Museum-Quality Fossils to be Offered on June 3 at Bonhams & Butterfields in Los Angeles

From the scientific to the superbly decorative, astoundingly unique fossil specimens will be offered by international fine arts auctioneers Bonhams & Butterfields on June 3, 2007 during the firm’s Natural History auction on Sunset Blvd. in Los Angeles.

A well-documented rare fossil horse specimen — highly sought after by collectors and institutions — will be offered at auction this summer. Displaying a strikingly complete and intact skeleton, with rarely seen flesh contours and possible gut contents, the 50 million-year-old fossil has been identified as Propalaeotherium parvulum. Propalaeotherium was an early genus of equine, descended from Hyracotherium, the earliest horse. Measuring 12-inches high, the specimen to be offered belongs to the smaller of the two species of Propalaeotherium that lived in the Lower Middle Eocene Period. The pre-sale auction estimate for the specimen is $75,000 to $95,000.

The fossil horse was recovered from the Messel Pit Oil Shales near Frankfurt, Germany, a UNESCO World Heritage site that is famous for its exceptionally well-preserved and often complete fossils. Most recently studied and authenticated by B. Erickson, curator of the Paleontology Department of the Science Museum of Minnesota, the evidence of gut contents makes this specimen among the most valuable of similar examples recovered from Messel.
One of the largest and most complete Stegodon skulls to have been discovered in Southeast Asia is to be offered, this heavily mineralized skull is exceptionally large and complete. The lower mandible and tusk stumps were found along with the skull and are from the same animal; which is very rare.

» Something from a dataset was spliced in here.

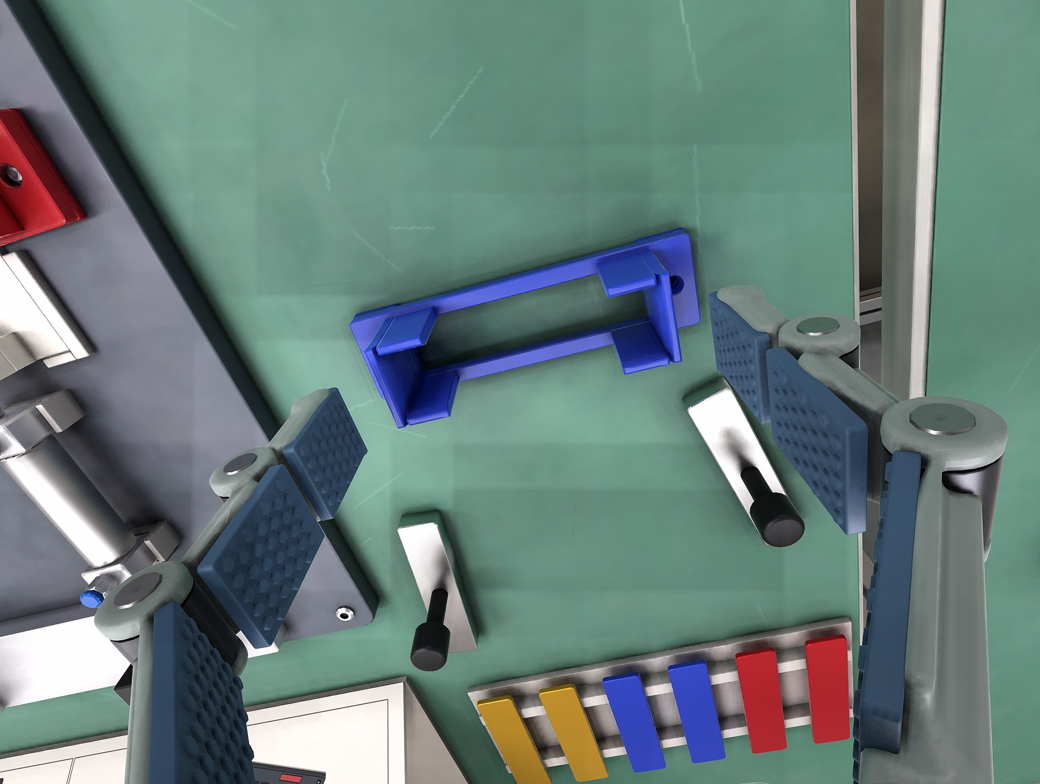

The large protruding “chin” indicates that the individual was a bull, likely a young adult that had probably just reached its full growth, as evidenced by the relatively light wear on the teeth. This Stegodon, in life, would have stood approximately 15-feet high at the shoulder. The magnificent specimen was collected in Malaya (now, Malaysia) and has been in the owner’s family for three generations.

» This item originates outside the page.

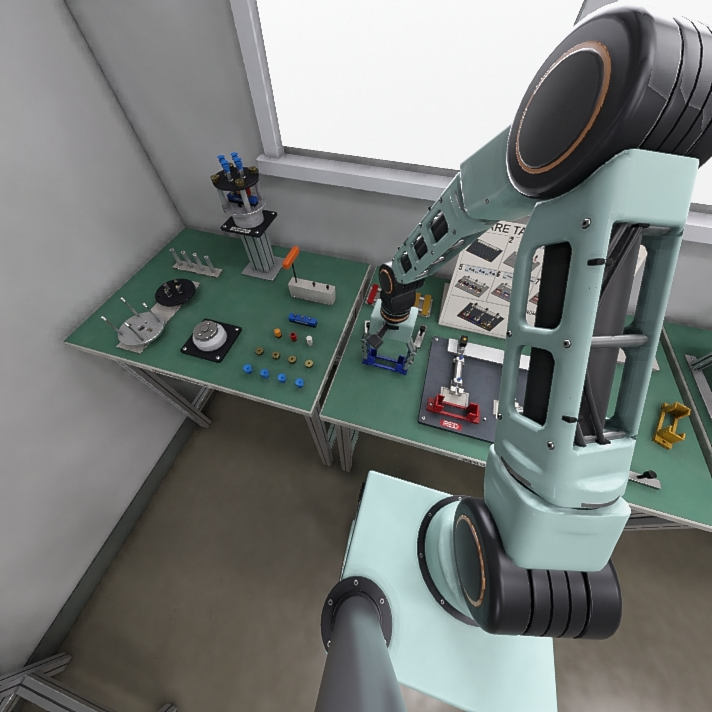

The genus Stegodon, from the Greek, stegos, meaning roof, and odon, meaning tooth (referring to the step ridges on the molar tooth) originated in the Late Miocene in Asia. Like elephants, stegodonts are known to have been good swimmers; their fossils are frequently found on Asian islands which, even during periods of low sea level, were never connected by landbridges to the mainland. Stegodon, a 1 -2 million-year-old member of the Elephantidae subfamily, is considered the ancestor of both elephants and mammoths. The skull measures 41 x 77 x 33in and is expected to bring $35,000 to $40,000.

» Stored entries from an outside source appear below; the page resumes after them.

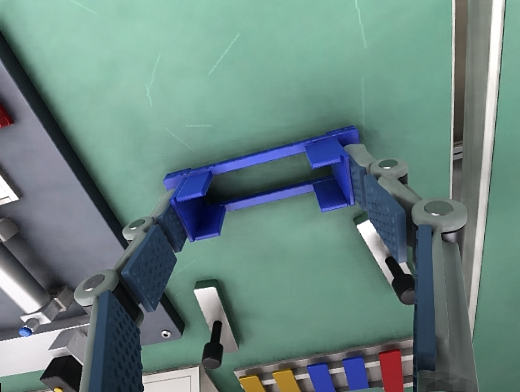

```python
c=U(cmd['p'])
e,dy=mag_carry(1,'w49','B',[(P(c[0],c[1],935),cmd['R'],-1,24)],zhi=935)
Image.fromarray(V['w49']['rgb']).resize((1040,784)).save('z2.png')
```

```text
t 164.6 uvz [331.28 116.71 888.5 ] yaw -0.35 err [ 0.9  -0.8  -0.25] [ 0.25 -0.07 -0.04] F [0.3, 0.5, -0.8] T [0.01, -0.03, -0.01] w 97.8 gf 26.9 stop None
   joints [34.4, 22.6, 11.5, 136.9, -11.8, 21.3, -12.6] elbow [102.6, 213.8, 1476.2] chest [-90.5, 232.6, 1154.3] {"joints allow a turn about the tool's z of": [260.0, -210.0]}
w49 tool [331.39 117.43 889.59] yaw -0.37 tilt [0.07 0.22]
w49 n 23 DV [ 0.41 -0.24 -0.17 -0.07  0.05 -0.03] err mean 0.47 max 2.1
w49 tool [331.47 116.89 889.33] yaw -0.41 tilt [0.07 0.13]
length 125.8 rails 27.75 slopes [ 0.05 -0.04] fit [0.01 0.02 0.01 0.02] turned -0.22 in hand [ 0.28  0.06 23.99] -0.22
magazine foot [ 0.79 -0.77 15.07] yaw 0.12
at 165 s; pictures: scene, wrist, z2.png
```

Another skull on offer in the fossil section of the June 3 sale is that of a large, Devonian fish (Titanichtys termieri). Formidable in appearance, the remarkable fishes comprising this genus possessed thick plates of armor on their exterior. They represent the ultimate stage of specialization attained by Dynichthyids. Their gigantic size, unwieldy organization and weak dentition indicate that they were dependent upon an estuarine habitat with abundant food supply. Able to maintain their existence only under peculiarly favorable conditions, they survived for a relatively short period. Exhibiting the distinctive and armor plating seen in the very primitive fishes of the Devonian, the present large skull specimen is mounted three dimensionally on a custom stand (est. $40/50,000).

Bonhams & Butterfields’ Natural History auctions are the largest of their kind, both in terms of number of lots and overall estimated value. The June 3rd auction will include more than 600 lots and will feature distinctive mineral specimens, gold, lapidary works of art and gemstones & jewelry. Along with the exceptional fossil offerings, numerous well-preserved fossils suitable for display (and for use in décor as wall art and sculpture) will be offered, with estimates beginning at $100.